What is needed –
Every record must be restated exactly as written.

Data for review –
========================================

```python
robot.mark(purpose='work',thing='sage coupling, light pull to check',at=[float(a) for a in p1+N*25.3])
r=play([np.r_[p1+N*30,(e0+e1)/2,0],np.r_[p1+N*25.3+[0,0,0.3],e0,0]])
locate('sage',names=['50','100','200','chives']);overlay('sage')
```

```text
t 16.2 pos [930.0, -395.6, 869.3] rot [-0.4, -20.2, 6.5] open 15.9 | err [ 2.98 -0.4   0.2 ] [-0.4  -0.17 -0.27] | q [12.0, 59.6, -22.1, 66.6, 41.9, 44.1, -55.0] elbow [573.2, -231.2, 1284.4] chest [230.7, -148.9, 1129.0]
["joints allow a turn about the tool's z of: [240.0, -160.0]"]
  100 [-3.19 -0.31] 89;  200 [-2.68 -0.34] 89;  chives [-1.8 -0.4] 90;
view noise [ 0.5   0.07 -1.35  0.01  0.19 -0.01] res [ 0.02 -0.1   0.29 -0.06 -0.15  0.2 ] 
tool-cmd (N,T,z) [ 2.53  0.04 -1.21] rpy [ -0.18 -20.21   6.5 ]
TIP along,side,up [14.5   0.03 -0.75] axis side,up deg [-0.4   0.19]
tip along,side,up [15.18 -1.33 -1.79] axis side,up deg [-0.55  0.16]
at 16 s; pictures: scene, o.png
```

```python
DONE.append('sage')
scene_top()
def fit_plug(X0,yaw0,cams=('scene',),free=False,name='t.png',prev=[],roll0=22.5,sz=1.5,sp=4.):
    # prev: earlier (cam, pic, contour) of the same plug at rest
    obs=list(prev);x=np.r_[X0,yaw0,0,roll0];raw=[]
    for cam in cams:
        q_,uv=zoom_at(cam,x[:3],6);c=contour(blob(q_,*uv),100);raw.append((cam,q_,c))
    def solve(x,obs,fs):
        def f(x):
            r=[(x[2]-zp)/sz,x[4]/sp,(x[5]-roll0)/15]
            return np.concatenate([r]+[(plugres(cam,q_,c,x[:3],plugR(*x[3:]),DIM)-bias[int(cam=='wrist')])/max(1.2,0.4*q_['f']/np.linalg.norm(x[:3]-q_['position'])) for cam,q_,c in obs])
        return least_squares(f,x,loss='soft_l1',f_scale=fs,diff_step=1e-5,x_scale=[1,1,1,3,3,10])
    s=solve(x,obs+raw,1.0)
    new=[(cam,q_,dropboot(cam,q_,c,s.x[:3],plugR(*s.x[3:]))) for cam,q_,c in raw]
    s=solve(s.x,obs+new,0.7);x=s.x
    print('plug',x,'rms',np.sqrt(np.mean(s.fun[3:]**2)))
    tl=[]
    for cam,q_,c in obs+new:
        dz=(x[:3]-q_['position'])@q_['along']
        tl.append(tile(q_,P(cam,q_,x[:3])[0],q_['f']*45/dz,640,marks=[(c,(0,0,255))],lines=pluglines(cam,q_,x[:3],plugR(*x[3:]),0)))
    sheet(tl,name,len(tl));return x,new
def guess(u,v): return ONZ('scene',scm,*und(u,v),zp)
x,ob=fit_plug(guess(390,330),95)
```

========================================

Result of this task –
```python
robot.mark(purpose='work',thing='sage coupling, light pull to check',at=[float(a) for a in p1+N*25.3])
r=play([np.r_[p1+N*30,(e0+e1)/2,0],np.r_[p1+N*25.3+[0,0,0.3],e0,0]])
locate('sage',names=['50','100','200','chives']);overlay('sage')
```

```text
t 16.2 pos [930.0, -395.6, 869.3] rot [-0.4, -20.2, 6.5] open 15.9 | err [ 2.98 -0.4   0.2 ] [-0.4  -0.17 -0.27] | q [12.0, 59.6, -22.1, 66.6, 41.9, 44.1, -55.0] elbow [573.2, -231.2, 1284.4] chest [230.7, -148.9, 1129.0]
["joints allow a turn about the tool's z of: [240.0, -160.0]"]
  100 [-3.19 -0.31] 89;  200 [-2.68 -0.34] 89;  chives [-1.8 -0.4] 90;
view noise [ 0.5   0.07 -1.35  0.01  0.19 -0.01] res [ 0.02 -0.1   0.29 -0.06 -0.15  0.2 ] 
tool-cmd (N,T,z) [ 2.53  0.04 -1.21] rpy [ -0.18 -20.21   6.5 ]
TIP along,side,up [14.5   0.03 -0.75] axis side,up deg [-0.4   0.19]
tip along,side,up [15.18 -1.33 -1.79] axis side,up deg [-0.55  0.16]
at 16 s; pictures: scene, o.png
```

```python
DONE.append('sage')
scene_top()
def fit_plug(X0,yaw0,cams=('scene',),free=False,name='t.png',prev=[],roll0=22.5,sz=1.5,sp=4.):
    # prev: earlier (cam, pic, contour) of the same plug at rest
    obs=list(prev);x=np.r_[X0,yaw0,0,roll0];raw=[]
    for cam in cams:
        q_,uv=zoom_at(cam,x[:3],6);c=contour(blob(q_,*uv),100);raw.append((cam,q_,c))
    def solve(x,obs,fs):
        def f(x):
            r=[(x[2]-zp)/sz,x[4]/sp,(x[5]-roll0)/15]
            return np.concatenate([r]+[(plugres(cam,q_,c,x[:3],plugR(*x[3:]),DIM)-bias[int(cam=='wrist')])/max(1.2,0.4*q_['f']/np.linalg.norm(x[:3]-q_['position'])) for cam,q_,c in obs])
        return least_squares(f,x,loss='soft_l1',f_scale=fs,diff_step=1e-5,x_scale=[1,1,1,3,3,10])
    s=solve(x,obs+raw,1.0)
    new=[(cam,q_,dropboot(cam,q_,c,s.x[:3],plugR(*s.x[3:]))) for cam,q_,c in raw]
    s=solve(s.x,obs+new,0.7);x=s.x
    print('plug',x,'rms',np.sqrt(np.mean(s.fun[3:]**2)))
    tl=[]
    for cam,q_,c in obs+new:
        dz=(x[:3]-q_['position'])@q_['along']
        tl.append(tile(q_,P(cam,q_,x[:3])[0],q_['f']*45/dz,640,marks=[(c,(0,0,255))],lines=pluglines(cam,q_,x[:3],plugR(*x[3:]),0)))
    sheet(tl,name,len(tl));return x,new
def guess(u,v): return ONZ('scene',scm,*und(u,v),zp)
x,ob=fit_plug(guess(390,330),95)
```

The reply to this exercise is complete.